In the drawings, that freedom is manifested in looping lines, energetic scribbles, childlike figures and ripped-from-the-sketchbook pages. Many of the drawings are very small, and most of them have figures mounted on horses; colored-pencil pigmentation adds to the carnival atmosphere and the feeling of youthful abandon in their making.

But the real fun begins when Cartmell picks up a brush. Whereas some painters are daunted by the canvas, and need to think a lot and struggle a lot to get a painting made, Cartmell seems to just dive in and paint what he feels. Not that this is some form of art therapy—there’s also great intelligence behind the works—but that he doesn’t worry the subject like a bone, or invest it with portent like a manifesto.

So, it doesn’t really matter that the subject is fruit and flowers and furniture and musical instruments and maybe a hand tool or two; what matters is the color and composition and texture and scale and geometry—and did I say color? The color, the color—Cartmell adores color.
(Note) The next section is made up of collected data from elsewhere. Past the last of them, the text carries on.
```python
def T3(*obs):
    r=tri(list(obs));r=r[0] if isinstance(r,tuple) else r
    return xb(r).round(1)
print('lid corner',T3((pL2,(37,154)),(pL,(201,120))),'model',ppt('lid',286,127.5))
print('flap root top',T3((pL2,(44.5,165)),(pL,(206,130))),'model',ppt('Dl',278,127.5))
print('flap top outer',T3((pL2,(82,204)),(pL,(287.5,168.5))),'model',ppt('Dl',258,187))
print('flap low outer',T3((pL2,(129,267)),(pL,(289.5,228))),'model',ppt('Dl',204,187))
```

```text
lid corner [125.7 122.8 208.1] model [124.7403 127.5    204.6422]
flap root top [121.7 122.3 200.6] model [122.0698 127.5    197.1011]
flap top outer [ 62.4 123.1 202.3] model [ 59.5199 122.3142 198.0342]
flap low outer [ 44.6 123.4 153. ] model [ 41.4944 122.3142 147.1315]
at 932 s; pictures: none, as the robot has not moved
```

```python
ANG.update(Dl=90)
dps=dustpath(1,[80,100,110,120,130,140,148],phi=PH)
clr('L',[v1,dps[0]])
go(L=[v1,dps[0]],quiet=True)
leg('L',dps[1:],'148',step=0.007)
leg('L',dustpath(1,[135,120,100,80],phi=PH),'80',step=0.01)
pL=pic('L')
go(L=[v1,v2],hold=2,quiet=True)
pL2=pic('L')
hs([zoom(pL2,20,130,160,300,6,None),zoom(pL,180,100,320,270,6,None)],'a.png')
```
The language of color, and its emotions, these are perhaps the artist’s true subject, and he engages with it fully. It’s as though the shapes of apples and petals are just a place to put those juicy colors.

Look at a Cartmell painting and notice how he selects a palette to work with. There’s Musician’s Table, with its fleshy pink, lemon yellow, olive green and blood red; then Orange & Yellow Flowers, in which orchid blue, deep green and brick red oppose and embrace the brighter colors of the title. Some of the more complicated pieces include many more colors, but also tend to contain them more into areas of flat geometry, as in the Matisse-like Artist’s Studio IV or the somewhat Cezanne-inspired Still Life with Hammer.

Throughout, Cartmell applies his consummate drawing skills as well, often outlining and accenting in pure black. This helps the paintings to jump out and grab you, as apparently has happened in particular to a few gallery visitors who have paid the artist the ultimate compliment by buying them for serious prices—not an insignificant fact considering Albany’s sketchy history as an art market, and very good news indeed for the fledgling Firlefanz.


Loop Sanctuary:
Recurring Dreams

Rebecca Schoonmaker:
18 Infinite Idiosyncrasies

Chapel + Cultural Center , through Nov. 22

Surrealism is the theme of the second Loop Sanctuary exhibition curated by musician Sara Ayers. Three artists make up this selection, which is dominated by the potent work of painter Sergio Sericolo, who has apparently been bitten by the digital bug. His brightly colored, computer-generated collages make visual puns of patterns derived from scientific imagery, and honor the source material with their sense of grand experiment.

A large cycle of hand-tinted photographs by Robert Gullie fills the gallery’s hallway space. Here, he has focused his attentions on a man-woman-babydoll, with predictably bizarre results. Two figurative sculptures by Dana Rudolph are also included, one of which doubles as a fountain. Though they aim for a spiritual effect, they struck me as too kitschy to be taken seriously.

One of two summer exhibitions at the Chapel has been held over—a good decision, as Rebecca Schoonmaker’s collection of paintings on panels in the gallery’s lounge is a show deserving of continued attention. Schoonmaker creates deftly patterned swirls of colorful marks in the manner of the great Yayoi Kusama, successfully evoking the idiosyncratic infinitude of the show’s title. A worthy effort by a young artist to watch.

The Loop Sanctuary exhibition will conclude with Ambient Night at the Chapel, a musical event in which Ayers and others will perform at 8:30 PM on Saturday, Nov. 20.